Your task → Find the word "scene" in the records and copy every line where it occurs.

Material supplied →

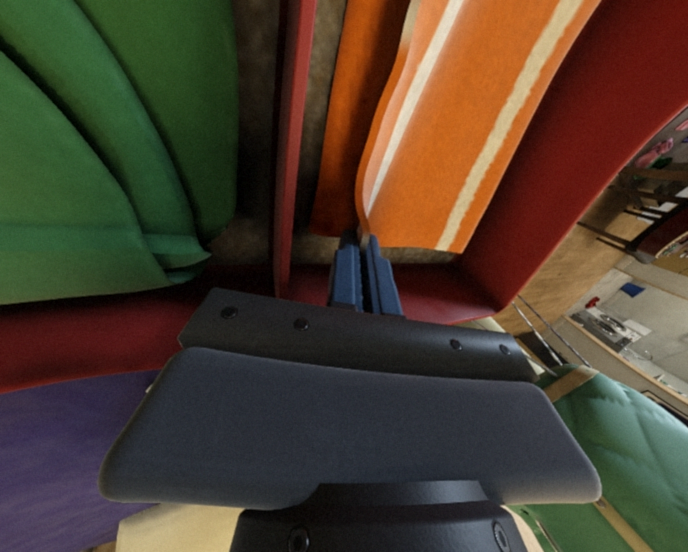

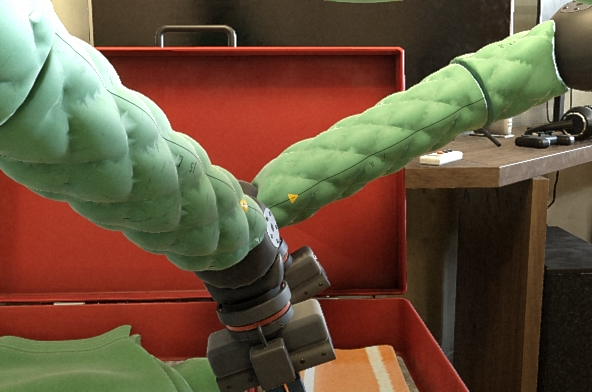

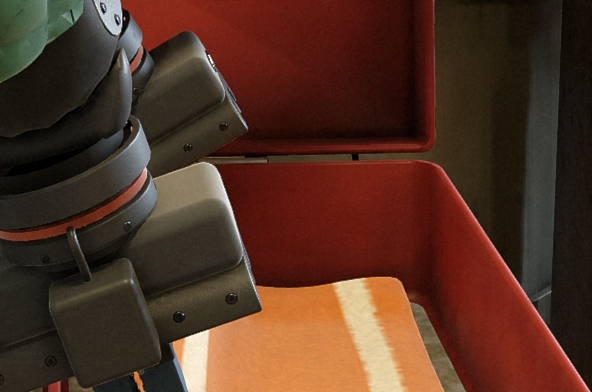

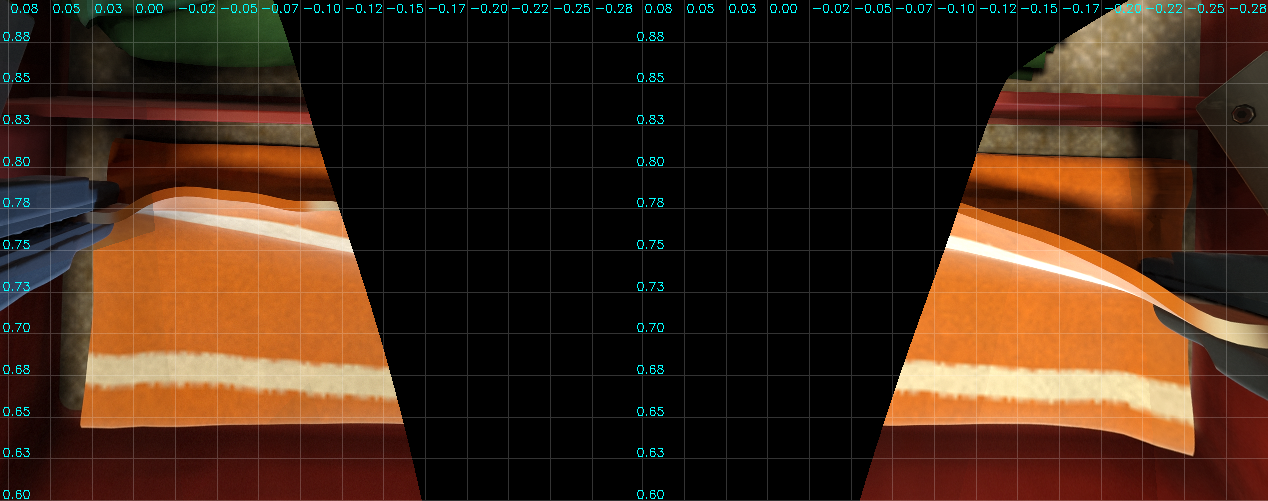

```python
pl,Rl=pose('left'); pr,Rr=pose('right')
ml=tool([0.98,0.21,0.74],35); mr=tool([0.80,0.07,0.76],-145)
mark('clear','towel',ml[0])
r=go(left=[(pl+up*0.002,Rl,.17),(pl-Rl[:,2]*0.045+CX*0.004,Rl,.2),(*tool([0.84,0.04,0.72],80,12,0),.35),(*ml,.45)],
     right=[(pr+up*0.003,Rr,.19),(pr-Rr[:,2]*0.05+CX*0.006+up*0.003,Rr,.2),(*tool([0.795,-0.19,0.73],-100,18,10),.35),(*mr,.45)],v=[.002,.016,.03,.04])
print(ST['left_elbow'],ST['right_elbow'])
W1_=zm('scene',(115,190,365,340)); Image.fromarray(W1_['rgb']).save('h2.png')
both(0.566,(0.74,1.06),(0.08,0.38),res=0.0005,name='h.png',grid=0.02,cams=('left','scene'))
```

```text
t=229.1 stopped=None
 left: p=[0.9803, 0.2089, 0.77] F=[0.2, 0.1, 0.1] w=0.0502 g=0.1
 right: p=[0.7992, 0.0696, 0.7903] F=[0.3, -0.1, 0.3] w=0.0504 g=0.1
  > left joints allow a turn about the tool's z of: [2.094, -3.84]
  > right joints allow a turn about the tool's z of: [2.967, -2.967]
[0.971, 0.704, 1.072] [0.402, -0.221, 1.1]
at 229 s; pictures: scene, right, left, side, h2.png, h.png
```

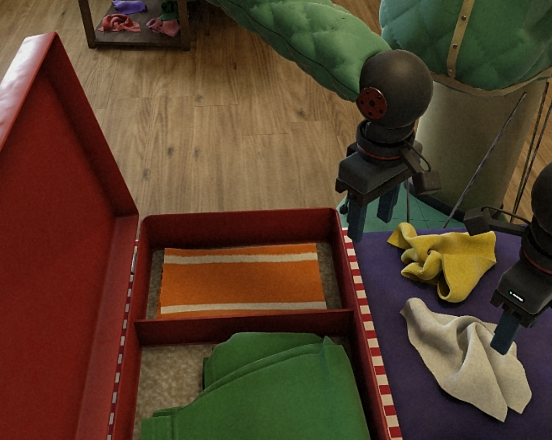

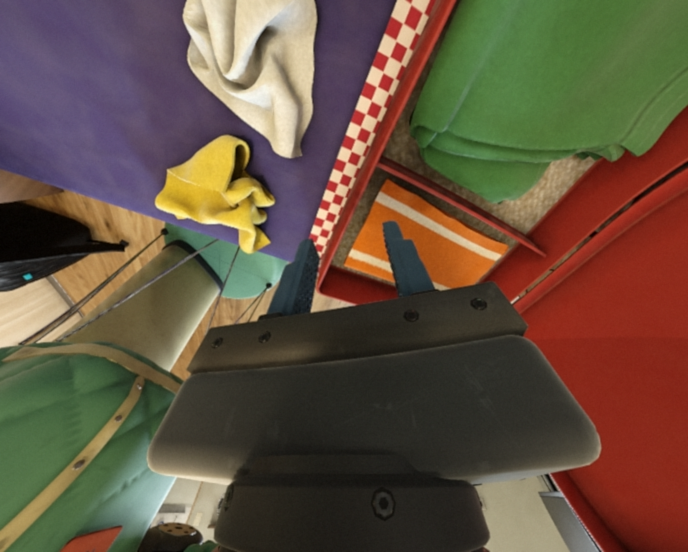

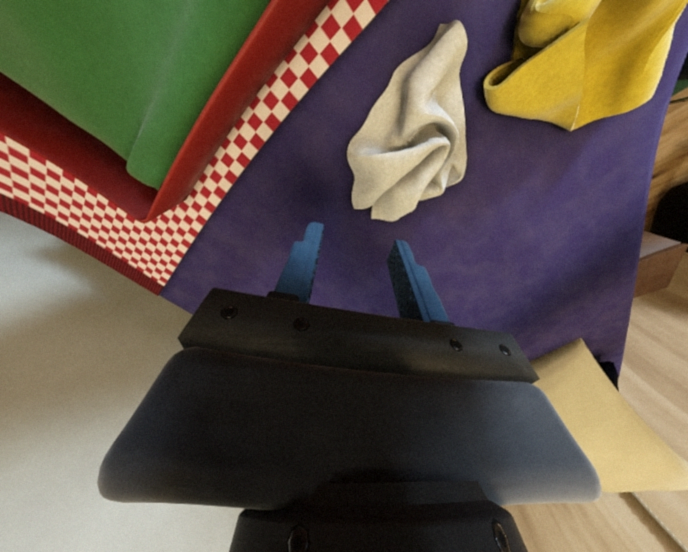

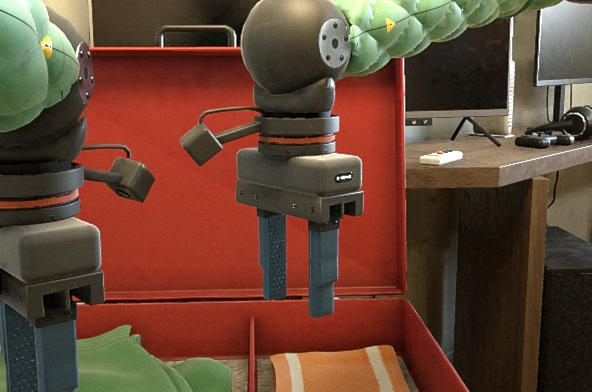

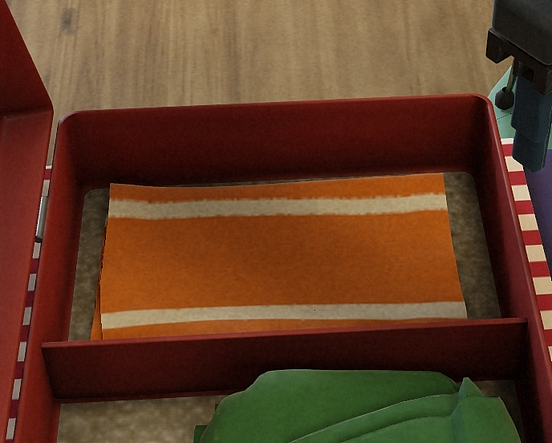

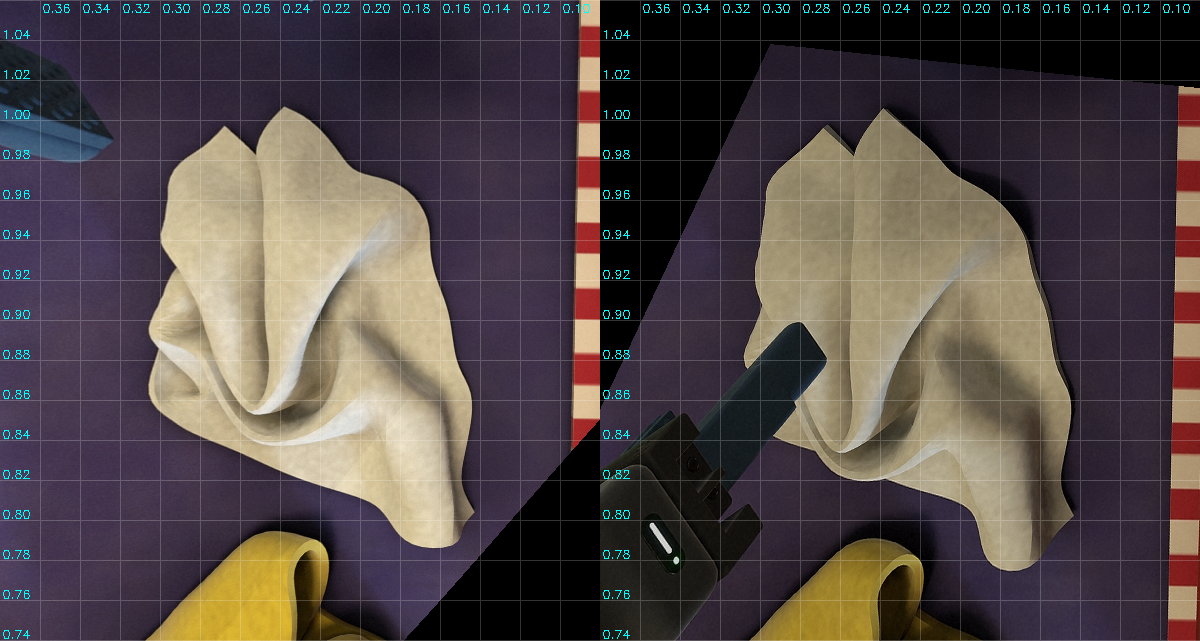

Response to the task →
W1_=zm('scene',(115,190,365,340)); Image.fromarray(W1_['rgb']).save('h2.png')
both(0.566,(0.74,1.06),(0.08,0.38),res=0.0005,name='h.png',grid=0.02,cams=('left','scene'))
at 229 s; pictures: scene, right, left, side, h2.png, h.png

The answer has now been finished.